Sometimes the mere hassle of going to the doctor keeps them from seeking the care they need before taking care of others, she said.
“Women need to be both proactive and preventative,” Tofel said.
Recent studies have shown that the use of electronic health records has not only helped doctors more effectively manage women’s health, it has also encouraged women to go to the doctor.
“If their (medical) information is readily available, it gives them that push to take better care of themselves,” Tofel said. “That is really key, especially for women who are managing their own health care as well as the health of their family.”
But electronic health records alone still have their limits.
“The portals (today) are all practically silos,” Tofel said. “There is no interaction.”
Tofel, co-founder and president of FootprintID, has made it her mission to fill in the missing gaps.
FootprintID, a mobile health application that provides quick access to self-uploaded medical records, helps individuals better utilize and maintain their electronic medical histories.
“My goal in founding this business is to help people feel empowered with knowledge and information about their own health so they can self-advocate and be prepared,” she said.
Tofel left her job as an executive for a private-label shirt manufacturer to stay home with her two children in 1993. She became heavily involved in school administration and organizations to advocate for the safety and health of the children.
She could only have prepared for so much for her family.
“My brother had a massive heart attack at age 43,” Tofel said. “No one was there to provide his doctor with any information on his health history — what prescriptions he took, what our family history was.
“I realized we needed to make access to this information very easy.”
Her business partner, Jason Hubert — co-founder, CEO and chief technology officer of FootprintID — had been living in the same community as Tofel, having spent more than 25 years working in IT and corporate business.
According to the Society for Women’s Health Research, Big Data has the ability to revolutionize medical treatment for both genders.
Data patterns can help inform researchers how to specifically care for men and women moving forward, based on factors such as genetics, age, weight and lifestyle, and the development of precision medicine and genomics can help to create more individualized treatments.
Women, however, tend to need more routine medical attention than men for conditions that require ongoing care, such as reproductive planning and health, mammograms and cervical cancer screenings.
Recent studies by the Journal of the Medical Informatics Association showed that the presence of electronic health records make it more likely that doctors order essential tests to address these issues, such as Pap smears and breast exams.
“He had this massive experience in managing technology projects and automated systems,” Tofel said. “So, I decided to use my leadership skills and concerns for the population to go into business with Jason.”
Tofel and Hubert founded the company in 2012 and began marketing the Livingston-based business last year.
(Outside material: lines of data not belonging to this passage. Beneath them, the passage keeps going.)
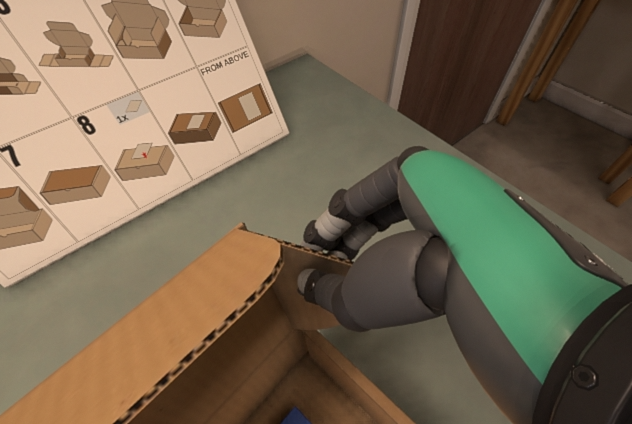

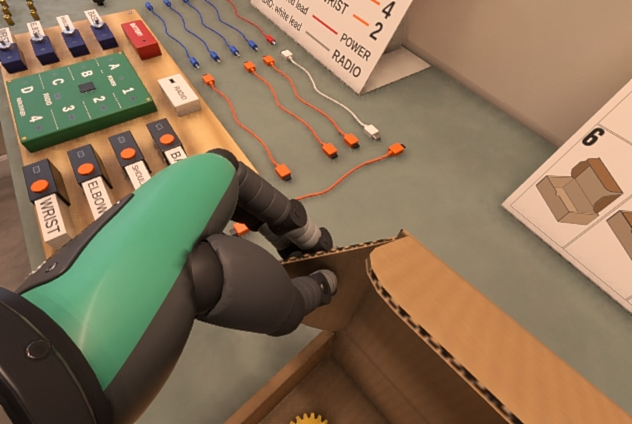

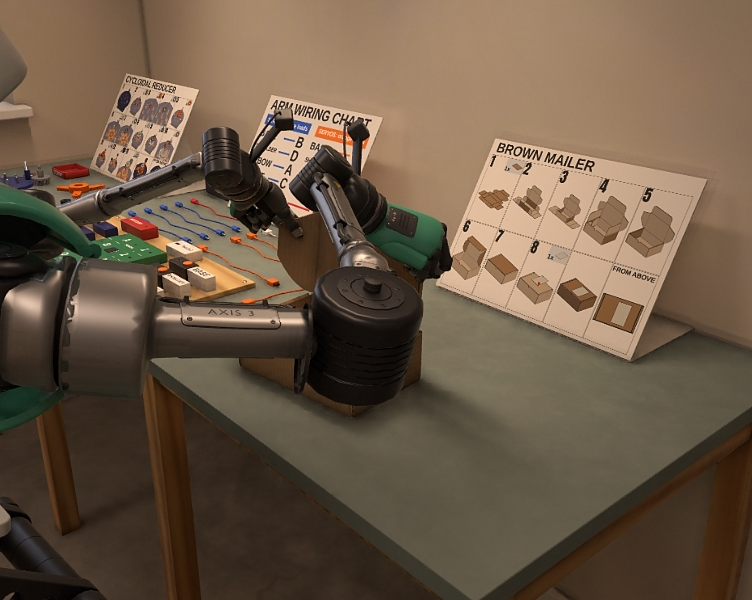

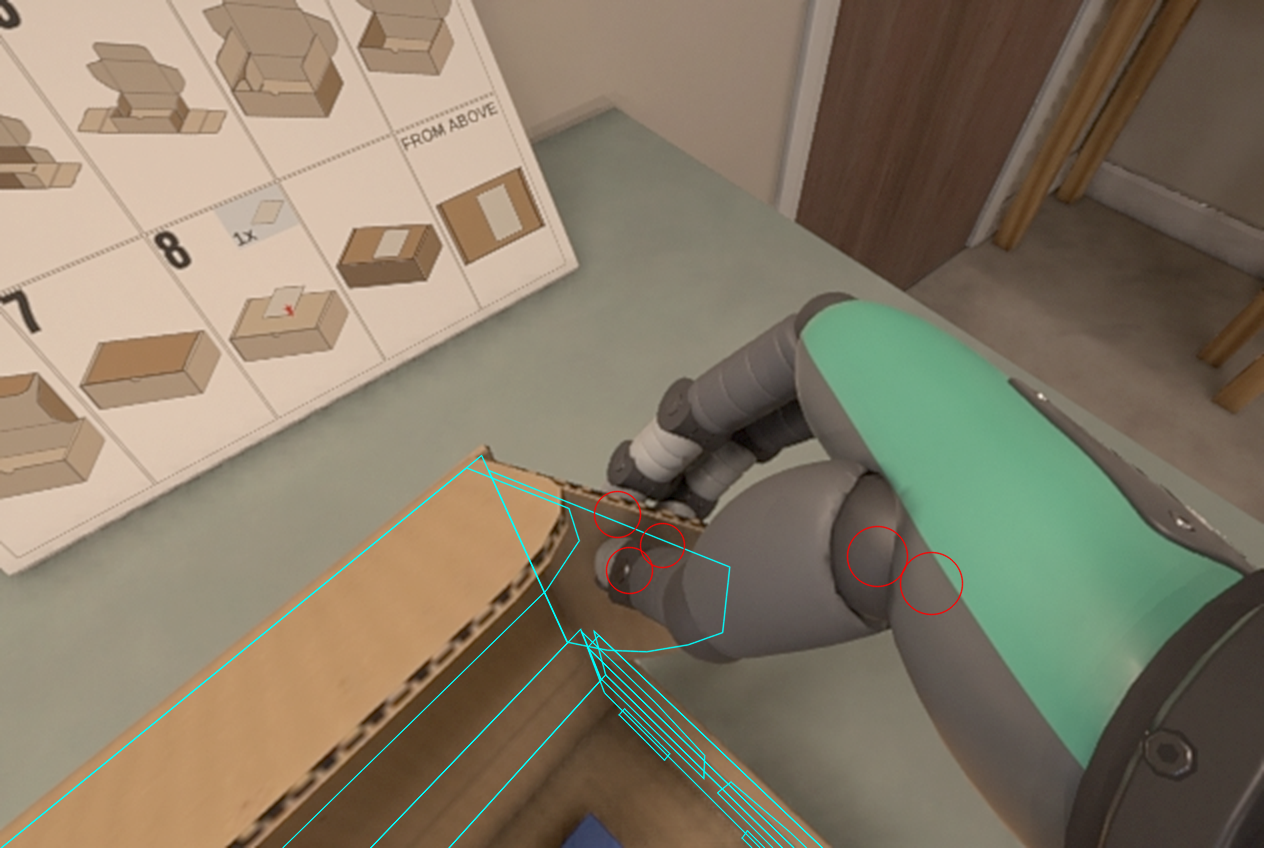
FootprintID currently employs eight nationwide in order to handle its growing volume.
With unlimited storage and a user-friendly interface, FootprintID provides templates such as emergency contact lists, allergies and conditions, prescriptions and medications, hospitalizations and surgeries, and more for members to fill out.
Members are then encouraged to scan and upload prior test results and documents such as living wills and explanations of benefits.
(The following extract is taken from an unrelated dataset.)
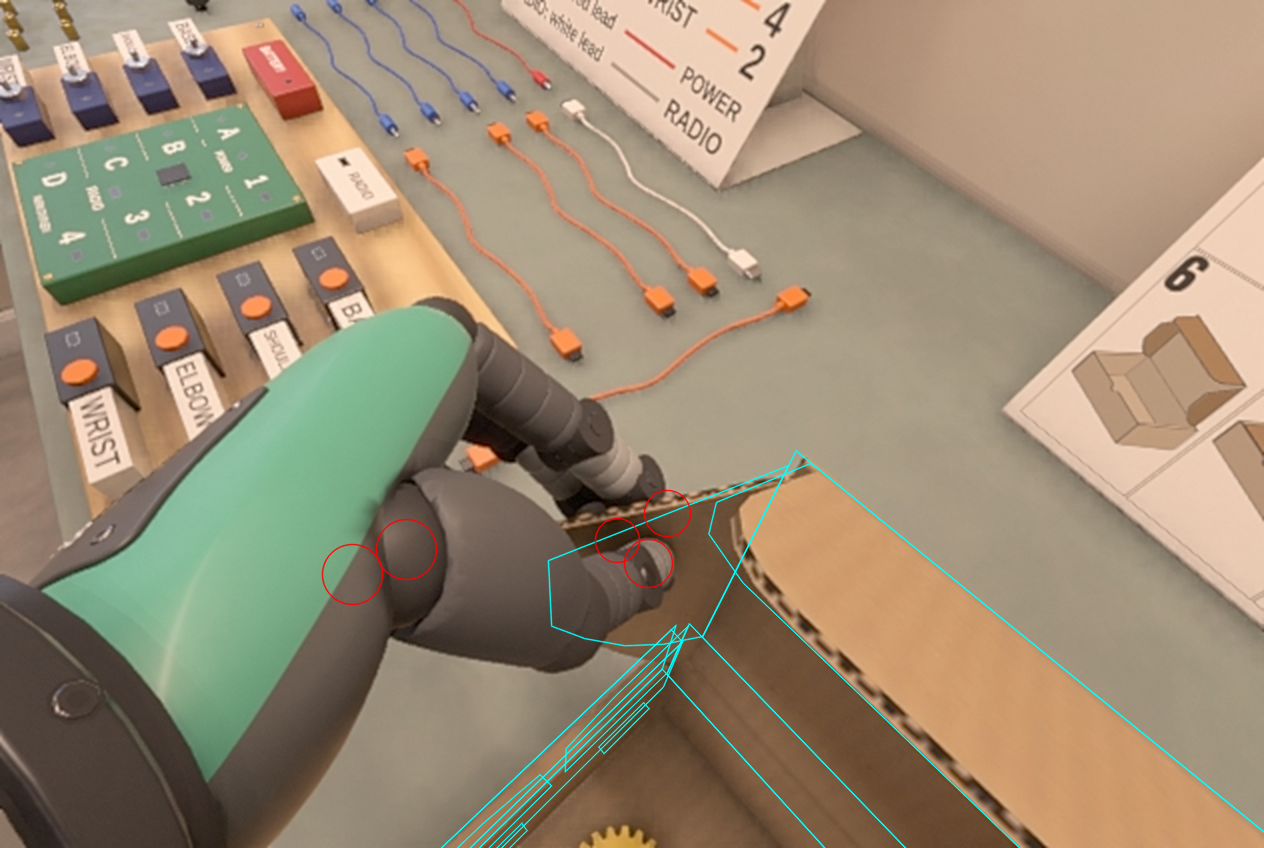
“With constant changes in health insurance, testing locations and doctors, it is so important to be able to compare tests to prior results,” Tofel said.
Sometimes that is easier said than done.
“Electronic health portals have made it much easier for our members to compile their information,” Tofel said. “However, if that information is ever polluted by, for example, medical identity theft in the case of someone wanting to be insured for treatment or to get prescriptions filled, FootprintID can provide more accurate information.”
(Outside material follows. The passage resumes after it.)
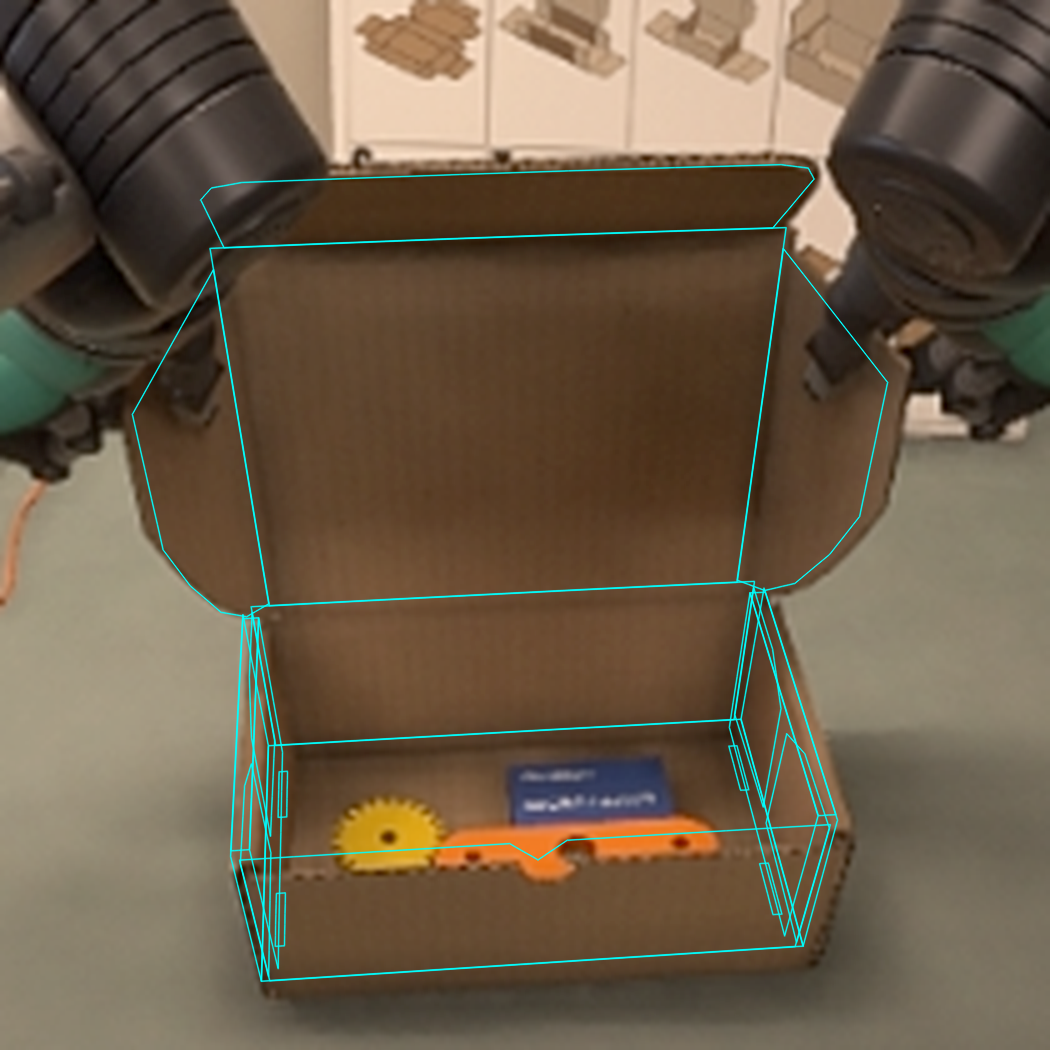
Membership for the first year is $40 for the first member and $30 for each additional member. Yearly renewals are $25 per member.
Members can only access and change their information via the use of a username and password. They can provide their doctors, family, friends and caretakers with a shareable access code.
“We do not store Social Security numbers or credit card information, which helps take us out of the target market for financial and medical identity theft,” Tofel said.
Instead, FootprintID uses both local level and secure encryption via Amazon Web Services.
“People have sensitivities regarding information about their health, so we wanted to make sure our members feel in control and comfortable that their information is safe and secure,” Tofel said.
More than 10,000 members believe that it is.
So do a rapidly growing number of employers, which account for 80 percent of FootprintID’s business.
“Employers and organizations are recognizing how important it is for an individual to have access to their medical information,” Tofel said. “They are providing FootprintID to their employees as a value-add within their health and wellness benefits. It is a very affordable tool that benefits both the employer and the user.”
Doctors have also recommended Footprint ID to their patients.
“They recommend us and stand by the same philosophy that we have,” Tofel said. “The more you can bring to the table for yourself, the better your care will be.”
Tofel hopes the state will step up, too, citing the importance of keeping businesses in New Jersey.
“Because there is so much conversation surrounding the health environment here, perhaps the state can assist us in terms of research and showing health care organizations in New Jersey how a tool like ours can benefit individuals long term,” Tofel said.
In the meantime, Tofel said the plan is to expand FootprintID membership through employers and organizations.
“Our goal is to educate people in the importance of being empowered with this information,” Tofel said.